Alison Brown: The Company You Keep
The Company You Keep
The discovery of a previously unknown species is a watershed event in the biological sciences. The discovery (or recognition) of the same in music is an equal watershed. Banjoist Alison Brown's The Company You Keep marks such a musical event. Music that stubbornly defies categorization is rare indeed and Brown's tenth release (the sixth on her and husband-bassist Garry West's Compass label) is such an event. Brown is a veritable Renaissance womanwith a Harvard degree, an MBA from UCLA, a three-year stint in Allison Krauss' Union Station, a year tenure as Michelle Shocked's music director, and an International Bluegrass Music Association Banjo Player of the Year honor. Nice resume, when you have it.
Necessarily, the word "bluegrass" has surfaced. It is indeed a large chromosomal inclusion in this music. However, while the bluegrass connection gains momentum, aural images of Bela Fleck, The New Grass Revival, Nickel Creek and David Grisman snowball through the consciousness as much as does Flatt & Scruggs' "Rocky Mountain Breakdown." While an analysis of this collection's DNA reveals all these elements, many additional ones are revealed. The Company You Keep is neither bluegrass, new grass, cut grass, or bag-o'-grass. It is something else altogether, with many other seemingly unrelated elements.
Brown's core quartet is made up of pianist John Burr, mandolinist and fiddle player Joe Craven and West. The compositional creative core is the Brown-Burr duo. Brown and Burr have been performing together for the past 15 years, a fact readily apparent by their intensely simpatico relationship. In performance logistics, it sounds as if Brown plays the banjo like a piano and Burr the piano like a banjo (or, more appropriately, a flat-picked guitar). This makes for fast-paced soloing and double-fisted accompaniment.

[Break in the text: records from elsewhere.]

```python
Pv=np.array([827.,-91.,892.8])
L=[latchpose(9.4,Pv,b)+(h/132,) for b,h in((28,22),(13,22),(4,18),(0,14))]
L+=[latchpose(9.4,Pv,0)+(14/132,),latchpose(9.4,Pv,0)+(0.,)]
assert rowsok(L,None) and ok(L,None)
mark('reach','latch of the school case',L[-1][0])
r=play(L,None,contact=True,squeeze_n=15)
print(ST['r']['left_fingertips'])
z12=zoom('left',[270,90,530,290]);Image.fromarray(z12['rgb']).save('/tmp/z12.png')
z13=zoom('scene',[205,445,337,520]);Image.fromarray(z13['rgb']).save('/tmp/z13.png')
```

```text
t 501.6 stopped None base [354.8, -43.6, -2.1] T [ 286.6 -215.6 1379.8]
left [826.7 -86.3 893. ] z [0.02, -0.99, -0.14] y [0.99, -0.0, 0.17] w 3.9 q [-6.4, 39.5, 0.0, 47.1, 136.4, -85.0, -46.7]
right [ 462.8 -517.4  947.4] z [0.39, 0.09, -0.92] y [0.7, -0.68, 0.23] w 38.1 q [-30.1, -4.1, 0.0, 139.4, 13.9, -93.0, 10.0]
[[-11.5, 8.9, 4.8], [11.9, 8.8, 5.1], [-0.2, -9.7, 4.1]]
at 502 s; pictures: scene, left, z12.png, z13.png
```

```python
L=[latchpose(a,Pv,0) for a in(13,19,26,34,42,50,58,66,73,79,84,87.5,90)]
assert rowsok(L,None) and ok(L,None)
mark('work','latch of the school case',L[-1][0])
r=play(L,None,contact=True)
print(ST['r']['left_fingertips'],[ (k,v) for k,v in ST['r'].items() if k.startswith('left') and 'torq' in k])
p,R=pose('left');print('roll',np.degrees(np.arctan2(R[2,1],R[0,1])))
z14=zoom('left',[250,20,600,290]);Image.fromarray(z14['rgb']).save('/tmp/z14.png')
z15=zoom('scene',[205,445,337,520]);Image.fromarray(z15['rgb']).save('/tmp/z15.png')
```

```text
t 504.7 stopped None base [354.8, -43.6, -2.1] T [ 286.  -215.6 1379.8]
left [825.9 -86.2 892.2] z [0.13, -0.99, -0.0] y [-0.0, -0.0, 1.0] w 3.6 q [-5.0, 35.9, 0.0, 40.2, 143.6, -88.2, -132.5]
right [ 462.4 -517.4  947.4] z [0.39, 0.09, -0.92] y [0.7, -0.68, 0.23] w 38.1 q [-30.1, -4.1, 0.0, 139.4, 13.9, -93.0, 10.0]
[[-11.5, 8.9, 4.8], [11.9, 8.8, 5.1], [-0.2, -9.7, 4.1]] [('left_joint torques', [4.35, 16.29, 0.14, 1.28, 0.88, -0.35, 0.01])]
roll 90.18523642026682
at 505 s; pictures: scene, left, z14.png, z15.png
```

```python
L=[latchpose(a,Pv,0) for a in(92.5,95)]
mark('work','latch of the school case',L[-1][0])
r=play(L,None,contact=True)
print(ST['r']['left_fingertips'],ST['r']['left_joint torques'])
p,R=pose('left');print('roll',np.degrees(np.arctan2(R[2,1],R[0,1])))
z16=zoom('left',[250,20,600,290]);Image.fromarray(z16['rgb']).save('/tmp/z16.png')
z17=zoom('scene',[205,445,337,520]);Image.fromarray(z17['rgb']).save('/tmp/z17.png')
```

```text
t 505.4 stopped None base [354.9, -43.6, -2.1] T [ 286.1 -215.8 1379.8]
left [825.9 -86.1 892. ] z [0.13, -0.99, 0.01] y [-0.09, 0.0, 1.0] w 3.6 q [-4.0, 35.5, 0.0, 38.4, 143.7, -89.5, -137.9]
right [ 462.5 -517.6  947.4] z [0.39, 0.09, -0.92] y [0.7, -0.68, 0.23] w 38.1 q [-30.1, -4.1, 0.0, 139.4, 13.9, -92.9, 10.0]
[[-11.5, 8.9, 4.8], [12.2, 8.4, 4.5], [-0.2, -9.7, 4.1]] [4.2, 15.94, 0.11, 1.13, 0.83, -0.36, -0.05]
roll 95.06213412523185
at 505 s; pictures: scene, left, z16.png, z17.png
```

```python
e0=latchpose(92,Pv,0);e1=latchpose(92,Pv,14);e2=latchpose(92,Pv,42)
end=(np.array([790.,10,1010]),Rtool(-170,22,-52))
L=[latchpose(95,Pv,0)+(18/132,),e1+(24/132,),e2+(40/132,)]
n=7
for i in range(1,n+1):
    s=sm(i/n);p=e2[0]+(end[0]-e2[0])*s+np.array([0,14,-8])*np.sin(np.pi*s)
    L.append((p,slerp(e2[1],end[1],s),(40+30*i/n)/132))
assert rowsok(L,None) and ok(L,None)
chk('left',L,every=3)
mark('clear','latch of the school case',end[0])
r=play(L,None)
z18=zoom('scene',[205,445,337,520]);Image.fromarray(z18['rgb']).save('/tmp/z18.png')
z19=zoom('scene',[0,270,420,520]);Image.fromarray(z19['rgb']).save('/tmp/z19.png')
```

Burr is a superb pianist who, in another, parallel dimension, is the love child of bop founding father Bud Powell and Lynyrd Skynyrd's Billy Powell, with the precision of the former at speed, and the Southern disposition of the latter at rest. Pass that combination through a Norah Jones prism and one gets close to a possible description of Burr's talent. His playing bears this out on the disc opener, "Crazy Ivan," where he and Brown concoct a wooden music "Blue Rondo a la Turk," replete with shifting time signatures and straight-out hoedown mentality. Burr's piano solo proceeds as a string of lightning single notes encompassing the country pianos of Floyd Cramer and Jimmy Swaggart. Brown's banjo approaches flat-picking while Joe Craven's fiddle reveals more David Lindley than Vassar Clements.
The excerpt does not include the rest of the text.